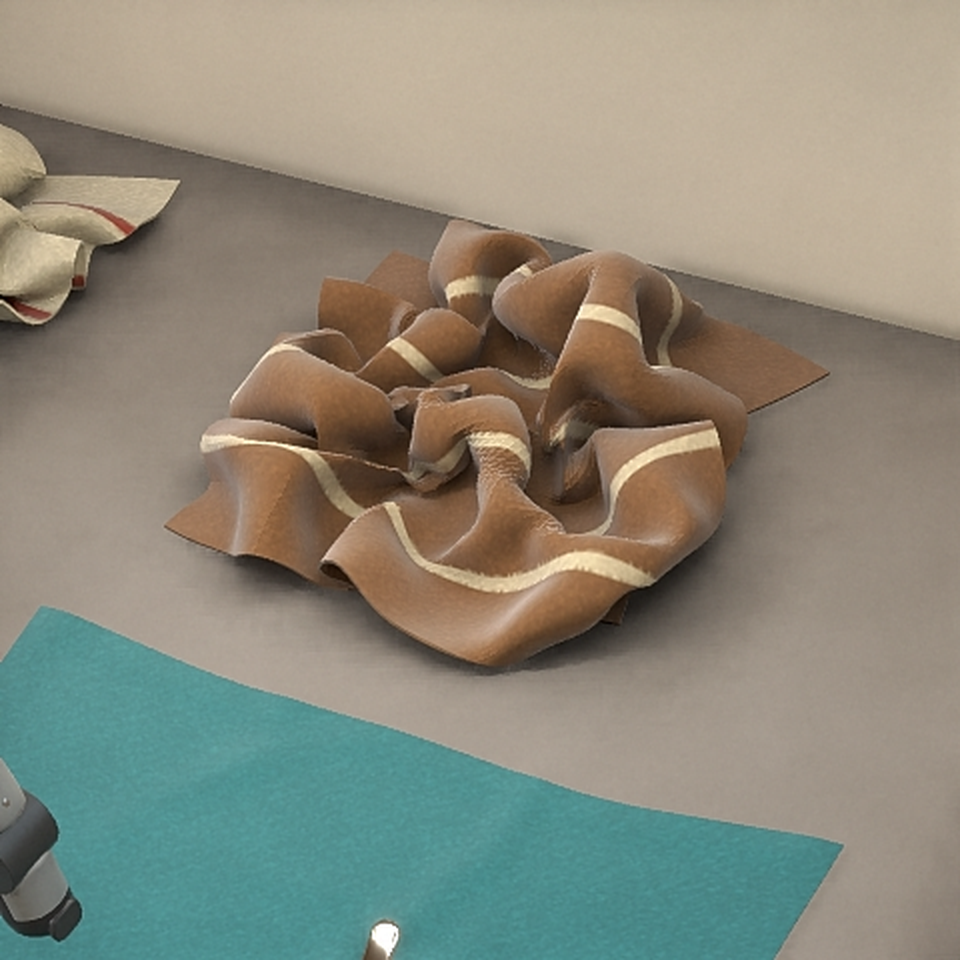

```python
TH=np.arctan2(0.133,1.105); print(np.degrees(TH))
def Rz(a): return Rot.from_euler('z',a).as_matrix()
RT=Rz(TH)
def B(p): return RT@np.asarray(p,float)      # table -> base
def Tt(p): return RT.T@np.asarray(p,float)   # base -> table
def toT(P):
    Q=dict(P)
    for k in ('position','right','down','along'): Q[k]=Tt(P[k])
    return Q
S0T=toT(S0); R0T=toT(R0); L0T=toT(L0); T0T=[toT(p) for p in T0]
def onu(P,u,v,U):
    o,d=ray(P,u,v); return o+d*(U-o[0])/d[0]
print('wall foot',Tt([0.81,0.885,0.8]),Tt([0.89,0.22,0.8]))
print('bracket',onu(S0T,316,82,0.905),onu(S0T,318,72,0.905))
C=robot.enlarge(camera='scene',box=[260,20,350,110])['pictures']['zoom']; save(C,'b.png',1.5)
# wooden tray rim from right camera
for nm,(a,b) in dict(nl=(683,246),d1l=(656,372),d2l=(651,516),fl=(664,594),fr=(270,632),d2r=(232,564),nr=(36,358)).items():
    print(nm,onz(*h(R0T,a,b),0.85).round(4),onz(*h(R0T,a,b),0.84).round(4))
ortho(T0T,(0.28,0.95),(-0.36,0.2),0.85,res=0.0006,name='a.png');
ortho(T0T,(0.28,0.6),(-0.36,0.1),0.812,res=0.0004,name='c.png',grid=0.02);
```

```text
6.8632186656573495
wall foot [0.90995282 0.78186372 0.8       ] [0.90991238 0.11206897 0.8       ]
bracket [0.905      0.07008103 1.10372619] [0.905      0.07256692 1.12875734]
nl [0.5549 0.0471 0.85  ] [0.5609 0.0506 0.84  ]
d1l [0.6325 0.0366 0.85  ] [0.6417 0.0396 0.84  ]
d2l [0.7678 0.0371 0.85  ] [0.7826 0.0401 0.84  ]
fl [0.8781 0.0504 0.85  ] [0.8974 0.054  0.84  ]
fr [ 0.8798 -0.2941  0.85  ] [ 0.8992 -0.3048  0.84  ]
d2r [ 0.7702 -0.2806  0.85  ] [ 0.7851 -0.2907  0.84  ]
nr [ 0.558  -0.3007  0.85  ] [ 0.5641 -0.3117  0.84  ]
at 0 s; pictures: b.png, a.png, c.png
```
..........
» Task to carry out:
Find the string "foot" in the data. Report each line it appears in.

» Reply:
print('wall foot',Tt([0.81,0.885,0.8]),Tt([0.89,0.22,0.8]))
wall foot [0.90995282 0.78186372 0.8       ] [0.90991238 0.11206897 0.8       ]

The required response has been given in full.